Learn Me Something New
It's been a while since last I wrote anything of interest. I've made excuses before, and I'll make excuses again, I'm sure. I'm very good at making excuses, even though most of them are fairly obviously not true. But I still continue to insist that Nessie did swim all the way from Scotland to eat my homework that morning!
This time though, I suppose I have no more excuses. Not even ones that aren't true. I just apparently ran out of things to say. And since that's the truth, I fear, it cannot actually be an excuse. Not that it would have made a good excuse if I had tried. "I'm sorry, Ms. Smith, I couldn't finish writing my essay because I ran out of things to say! I didn't even write my name? Well, I ran out of things to say really, really early on!" Somehow I don't think I would have managed to do very well in that class.
Unless, of course, it was a physics class or something. I don't think they prefer having long essays handed in for homework. But still, the not writing my name thing would have hurt. Thankfully many teachers I've known have been masters of the process of elimination, and as such were able to tell which work was mine, even when my name wasn't adorning the upper-right corner (complete with date, hour, subject, expected grade, size of bribe, and anything else the instructor cared to know for the day).
Sometimes this may have not worked out as well as I hoped.

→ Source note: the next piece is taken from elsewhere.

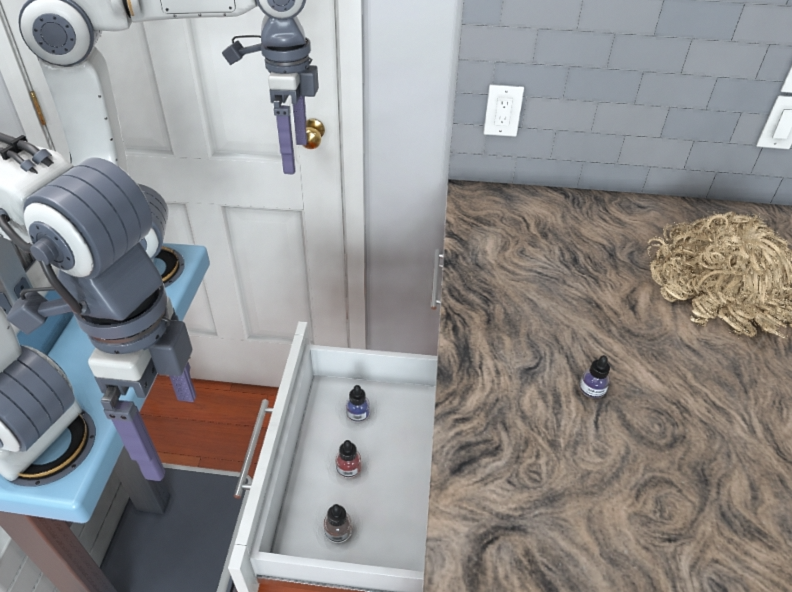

Sometimes I didn't add my name because I was ashamed of the quality of the work, and would have prefered a 0 to that negative-fifteen for causing the teacher horrible gut-wrenching pain in reading. But I survived, as did most of the people that tried to teach me over the years.
One of these days I'll get around to starting to actually learn.
2 Comments:
At least you are aware of some measure of quality. I'm wondering how to deal with a friend who has recently lost his job and has decided to spend a while writing his book. (This is a man who can't stay on any one project for more than a week without forgetting it and moving to something else)
Realize that sometimes quantity's better than quality and get him a metric ton of new pencils? Then call several times a day to ask how many pencils he's worked through.
It might not actually keep him on the one project, but it should at least help keep his mind off the thought of having recently lost a job?